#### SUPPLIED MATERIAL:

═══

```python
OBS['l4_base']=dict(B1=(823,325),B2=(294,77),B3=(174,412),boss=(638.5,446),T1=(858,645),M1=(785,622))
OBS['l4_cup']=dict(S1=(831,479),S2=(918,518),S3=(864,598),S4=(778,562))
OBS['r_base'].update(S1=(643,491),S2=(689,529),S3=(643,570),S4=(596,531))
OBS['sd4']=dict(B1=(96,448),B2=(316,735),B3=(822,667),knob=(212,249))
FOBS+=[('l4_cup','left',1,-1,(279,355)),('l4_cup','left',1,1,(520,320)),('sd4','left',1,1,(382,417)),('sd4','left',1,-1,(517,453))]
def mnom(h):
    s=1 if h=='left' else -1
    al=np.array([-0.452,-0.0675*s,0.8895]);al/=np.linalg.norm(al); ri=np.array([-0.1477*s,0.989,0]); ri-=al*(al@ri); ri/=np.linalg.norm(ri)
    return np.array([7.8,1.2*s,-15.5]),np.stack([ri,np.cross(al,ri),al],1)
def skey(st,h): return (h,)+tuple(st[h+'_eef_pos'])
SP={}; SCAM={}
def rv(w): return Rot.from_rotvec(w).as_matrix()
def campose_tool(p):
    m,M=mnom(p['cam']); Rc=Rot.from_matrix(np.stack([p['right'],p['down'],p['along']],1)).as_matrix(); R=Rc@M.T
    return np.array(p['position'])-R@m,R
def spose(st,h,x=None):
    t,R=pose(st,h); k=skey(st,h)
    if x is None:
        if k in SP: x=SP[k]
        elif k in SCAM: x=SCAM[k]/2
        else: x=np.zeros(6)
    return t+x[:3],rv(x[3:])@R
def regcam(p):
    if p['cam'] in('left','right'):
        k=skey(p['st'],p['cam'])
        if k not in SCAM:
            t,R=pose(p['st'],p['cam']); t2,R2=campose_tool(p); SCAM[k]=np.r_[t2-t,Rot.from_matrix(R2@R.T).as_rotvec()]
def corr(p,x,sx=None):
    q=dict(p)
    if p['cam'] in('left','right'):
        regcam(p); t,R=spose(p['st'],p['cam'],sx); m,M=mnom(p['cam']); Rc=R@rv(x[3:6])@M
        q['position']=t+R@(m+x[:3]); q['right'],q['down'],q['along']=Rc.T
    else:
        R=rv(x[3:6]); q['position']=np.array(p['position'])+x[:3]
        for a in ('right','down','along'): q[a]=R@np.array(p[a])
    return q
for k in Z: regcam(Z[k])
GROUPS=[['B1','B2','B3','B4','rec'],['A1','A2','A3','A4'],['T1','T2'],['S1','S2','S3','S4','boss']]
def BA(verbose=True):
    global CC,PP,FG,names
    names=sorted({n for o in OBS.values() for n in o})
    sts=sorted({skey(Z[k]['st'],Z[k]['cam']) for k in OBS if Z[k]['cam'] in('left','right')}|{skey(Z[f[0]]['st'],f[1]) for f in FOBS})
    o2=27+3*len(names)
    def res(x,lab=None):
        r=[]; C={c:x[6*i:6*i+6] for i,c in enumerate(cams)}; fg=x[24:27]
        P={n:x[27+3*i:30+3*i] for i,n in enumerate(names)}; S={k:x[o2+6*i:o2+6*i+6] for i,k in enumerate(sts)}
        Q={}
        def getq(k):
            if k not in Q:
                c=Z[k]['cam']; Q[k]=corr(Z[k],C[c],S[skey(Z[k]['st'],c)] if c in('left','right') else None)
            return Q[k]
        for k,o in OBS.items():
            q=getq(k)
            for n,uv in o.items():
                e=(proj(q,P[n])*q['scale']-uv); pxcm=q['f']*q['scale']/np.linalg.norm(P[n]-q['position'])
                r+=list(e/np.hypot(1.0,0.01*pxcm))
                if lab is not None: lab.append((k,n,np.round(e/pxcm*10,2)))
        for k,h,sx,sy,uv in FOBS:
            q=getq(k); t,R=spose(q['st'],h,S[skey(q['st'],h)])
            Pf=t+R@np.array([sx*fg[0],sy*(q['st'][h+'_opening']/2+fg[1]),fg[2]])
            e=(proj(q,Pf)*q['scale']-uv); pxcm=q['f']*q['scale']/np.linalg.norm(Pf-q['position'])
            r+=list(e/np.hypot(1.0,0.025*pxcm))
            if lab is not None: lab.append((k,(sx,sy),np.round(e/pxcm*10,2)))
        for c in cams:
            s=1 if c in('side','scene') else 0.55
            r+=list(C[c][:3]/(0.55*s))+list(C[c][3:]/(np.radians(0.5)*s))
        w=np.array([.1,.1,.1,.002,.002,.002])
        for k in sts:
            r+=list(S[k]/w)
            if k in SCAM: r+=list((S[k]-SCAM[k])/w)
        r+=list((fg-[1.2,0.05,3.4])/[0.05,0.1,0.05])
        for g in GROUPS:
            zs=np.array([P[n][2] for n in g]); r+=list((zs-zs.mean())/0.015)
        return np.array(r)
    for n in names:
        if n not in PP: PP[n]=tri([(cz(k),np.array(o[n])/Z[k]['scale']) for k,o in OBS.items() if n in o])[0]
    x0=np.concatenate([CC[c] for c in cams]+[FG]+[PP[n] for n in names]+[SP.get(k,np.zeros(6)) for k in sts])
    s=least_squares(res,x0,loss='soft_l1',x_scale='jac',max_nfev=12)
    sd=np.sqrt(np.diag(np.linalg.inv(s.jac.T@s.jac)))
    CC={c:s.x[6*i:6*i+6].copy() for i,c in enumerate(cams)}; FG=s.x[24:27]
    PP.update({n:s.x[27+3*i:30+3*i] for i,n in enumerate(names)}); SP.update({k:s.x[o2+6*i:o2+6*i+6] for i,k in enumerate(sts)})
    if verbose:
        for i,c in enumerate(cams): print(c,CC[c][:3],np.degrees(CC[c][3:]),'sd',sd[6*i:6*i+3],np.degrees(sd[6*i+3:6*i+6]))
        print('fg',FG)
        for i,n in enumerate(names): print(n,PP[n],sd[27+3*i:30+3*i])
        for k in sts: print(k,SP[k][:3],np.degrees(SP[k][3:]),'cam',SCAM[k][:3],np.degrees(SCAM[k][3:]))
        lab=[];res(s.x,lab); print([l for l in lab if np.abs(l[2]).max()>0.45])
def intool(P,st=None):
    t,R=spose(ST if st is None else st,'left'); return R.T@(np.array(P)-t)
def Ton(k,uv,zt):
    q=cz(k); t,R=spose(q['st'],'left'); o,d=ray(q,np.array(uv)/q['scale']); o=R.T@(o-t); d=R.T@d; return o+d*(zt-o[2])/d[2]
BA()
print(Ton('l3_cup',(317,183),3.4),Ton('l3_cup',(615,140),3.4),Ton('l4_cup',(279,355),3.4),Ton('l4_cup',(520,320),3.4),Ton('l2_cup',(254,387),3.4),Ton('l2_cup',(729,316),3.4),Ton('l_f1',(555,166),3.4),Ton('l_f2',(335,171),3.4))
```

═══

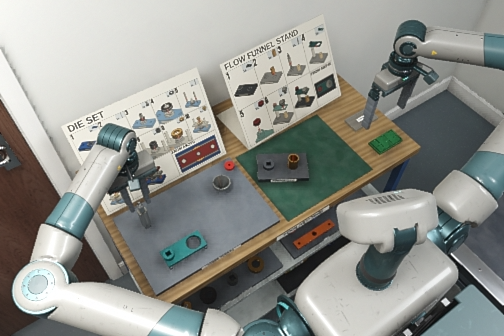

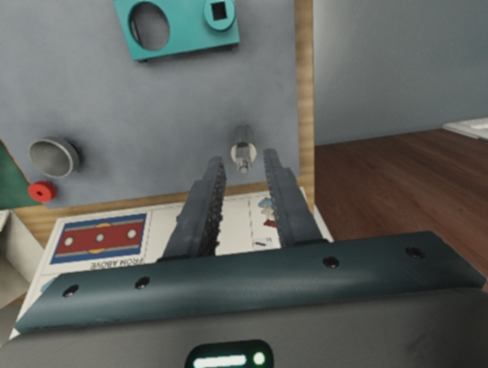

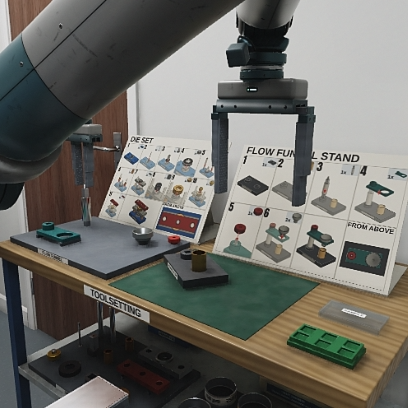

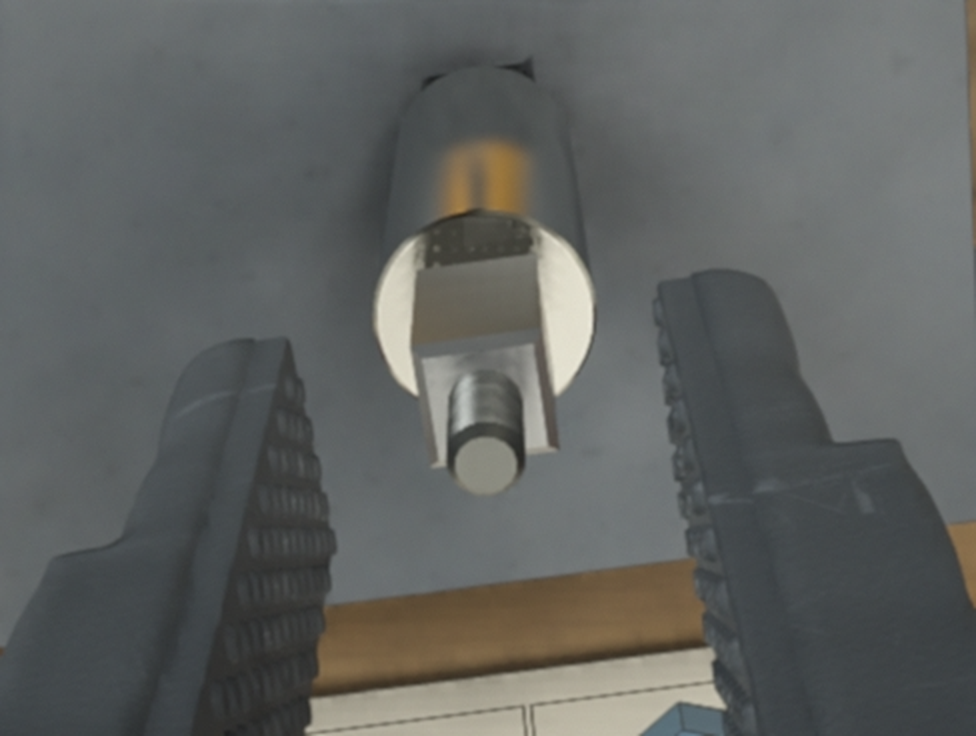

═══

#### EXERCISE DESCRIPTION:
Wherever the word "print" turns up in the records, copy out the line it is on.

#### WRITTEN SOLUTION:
        for i,c in enumerate(cams): print(c,CC[c][:3],np.degrees(CC[c][3:]),'sd',sd[6*i:6*i+3],np.degrees(sd[6*i+3:6*i+6]))
        print('fg',FG)
        for i,n in enumerate(names): print(n,PP[n],sd[27+3*i:30+3*i])
        for k in sts: print(k,SP[k][:3],np.degrees(SP[k][3:]),'cam',SCAM[k][:3],np.degrees(SCAM[k][3:]))
        lab=[];res(s.x,lab); print([l for l in lab if np.abs(l[2]).max()>0.45])
print(Ton('l3_cup',(317,183),3.4),Ton('l3_cup',(615,140),3.4),Ton('l4_cup',(279,355),3.4),Ton('l4_cup',(520,320),3.4),Ton('l2_cup',(254,387),3.4),Ton('l2_cup',(729,316),3.4),Ton('l_f1',(555,166),3.4),Ton('l_f2',(335,171),3.4))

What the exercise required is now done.